I want to thank all those readers, like Sam Odeni, who wrote in response to the two pieces over the last fortnight about how the country (and world) will look like in 2063.
They were actually excerpts from my novel ‘2063, Last Mile Bet’ that we will be launching this coming Tuesday, from 6pm, at the Arfa Lounge, 20th Century Plaza, Mama Ngina street, at a book party.
Now on matters, here and now. My jirani on the right, Silas Nyanchwani, asked 10 questions last week – that plague many married/men with serious wives and partners.
1) Why do so many wives and girlfriends snoop on your phone?
This one is easy. If you go to the shower, and upon your return, you find your phone is on WhatsApp when you left it at screensaver, the paranormal activity is from her. And she doesn’t trust you.
2) Why do women run back to their domestic homes, even after being married for a long time?
In her mind, she is always a little girl – and home is where the hut (or flat) she grew up in is. Also, she goes home to gather the gang (your in-laws) against you.
3) Why are women cagey about finances?
In other words, you should spend all your nuts on her/the family, while she squirrels her money away into chamas (and hair) and savings, in an ideal situation, that will be kept secret (in a vault/cage).
4) Why do they spend about 30 per cent of their money on makeup, hair and attire?
Most men spend about 30 per cent of their income on rent.
But if a woman earns, say Sh50,000 monthly, five can go to cosmetics and scents, five to clothes, and five to hair. Why? Search me. I guess to look/feel good about their appearance?
5) Why are married women easily misled by even single friends, many of them their college gang?
In college, they did lots of stuff together, and your woman may still think she owes loyalty to this pack. It may also be a sad case of the habit of seeking their approval, especially if she was in the lower pecking order of their social gang.
6) What is a lady with a steady man doing at a club at 10pm by herself?
If you are really unlucky, she is still on the prowl for guys. But most probably, you are with a younger party lady, who has not gotten into her head that ‘hitched’ chicks get home by sunset.
7) Why do women try to ‘Keep Up with the Kamaus,’ oblivious to family rhythm?
Never buy the lie that women are not competitive. They are, and sometimes in petty ways. So if you live among those cauldrons of neighbours who keep changing cars and couches, move out.
8) Why does your woman in the corporate sector seem awed and admiring of the boss?
Silas should know women are naturally attracted to men of high/er stature in society. So be the boss in the house, and you should have no problems outside. If you seem weak, or meek, or worse — like she supports you with money made from the boss, trouble beckons.

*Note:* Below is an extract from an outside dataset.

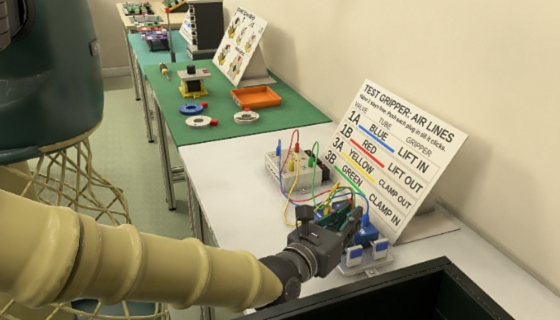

9) Why do married women embrace preacher’s lies, to the extent of calling them ‘Dad’?
There are people out there, the majority female, who need to feel that Big Daddy in the Sky has an Eye out for them.
Sadly, many imagine that cologne-reeking charlatan in a satin suit, silky serpentine voice, sharp shoes and box haircut, is His man on Earth.
10) Why do some women dress bad for the husband, but spruce up to go out?
Amekuzoea! And does not see the need to put in extra effort to look hot in the house. Besides, why should she, when you slither around the same house in mismatched sandals, tattered shorts and your faded ‘Obama: Yes We Can’ T-shirt from the year 2008?